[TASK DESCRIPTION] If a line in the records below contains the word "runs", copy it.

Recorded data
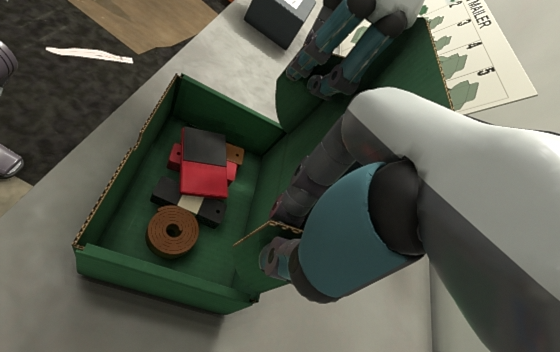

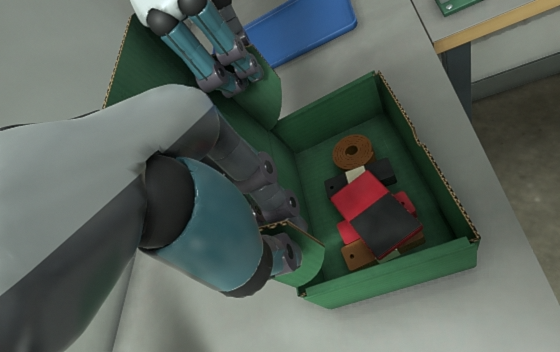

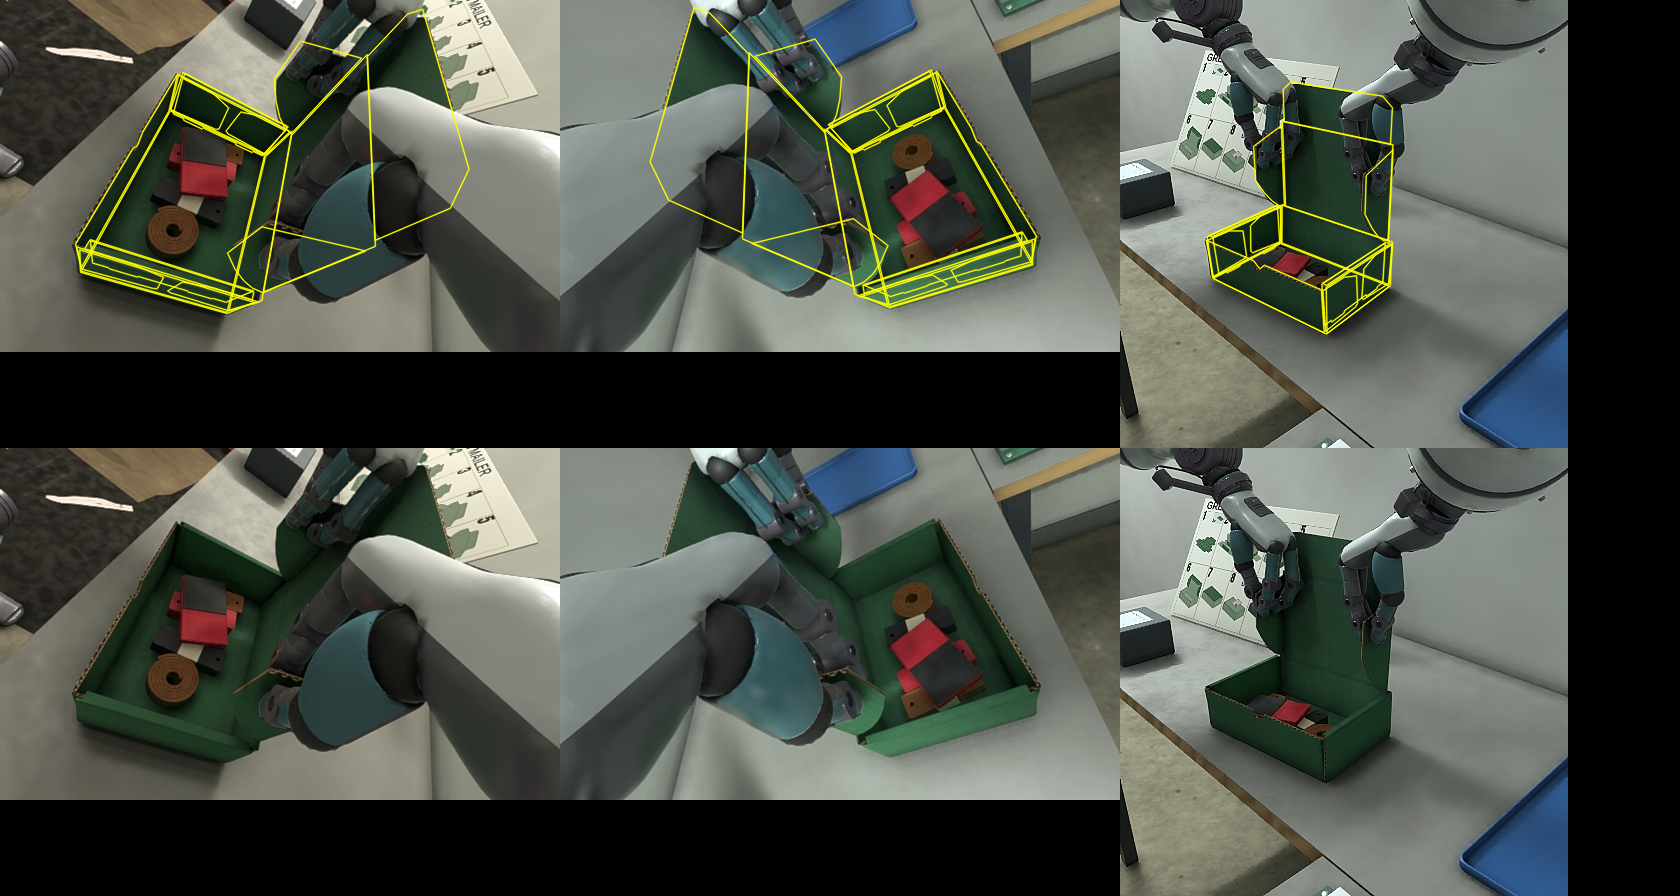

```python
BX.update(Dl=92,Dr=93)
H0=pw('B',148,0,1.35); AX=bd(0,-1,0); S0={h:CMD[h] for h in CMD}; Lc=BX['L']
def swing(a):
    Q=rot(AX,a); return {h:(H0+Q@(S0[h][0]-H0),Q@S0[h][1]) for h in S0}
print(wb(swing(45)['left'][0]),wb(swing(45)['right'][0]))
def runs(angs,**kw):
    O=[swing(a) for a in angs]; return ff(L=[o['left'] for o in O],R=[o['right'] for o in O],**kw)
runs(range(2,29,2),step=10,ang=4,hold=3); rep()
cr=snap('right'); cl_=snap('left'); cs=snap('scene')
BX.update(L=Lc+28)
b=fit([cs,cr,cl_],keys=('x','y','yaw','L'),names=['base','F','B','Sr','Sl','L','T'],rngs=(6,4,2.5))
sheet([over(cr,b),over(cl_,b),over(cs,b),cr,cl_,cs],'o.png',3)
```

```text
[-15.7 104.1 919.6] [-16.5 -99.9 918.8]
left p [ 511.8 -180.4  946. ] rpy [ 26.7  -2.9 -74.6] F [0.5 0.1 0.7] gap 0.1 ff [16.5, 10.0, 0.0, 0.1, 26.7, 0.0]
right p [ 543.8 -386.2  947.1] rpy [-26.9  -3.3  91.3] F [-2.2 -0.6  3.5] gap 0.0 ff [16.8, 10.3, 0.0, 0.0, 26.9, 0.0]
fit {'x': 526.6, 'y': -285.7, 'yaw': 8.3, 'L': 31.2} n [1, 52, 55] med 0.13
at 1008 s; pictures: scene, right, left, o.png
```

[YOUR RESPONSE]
def runs(angs,**kw):
runs(range(2,29,2),step=10,ang=4,hold=3); rep()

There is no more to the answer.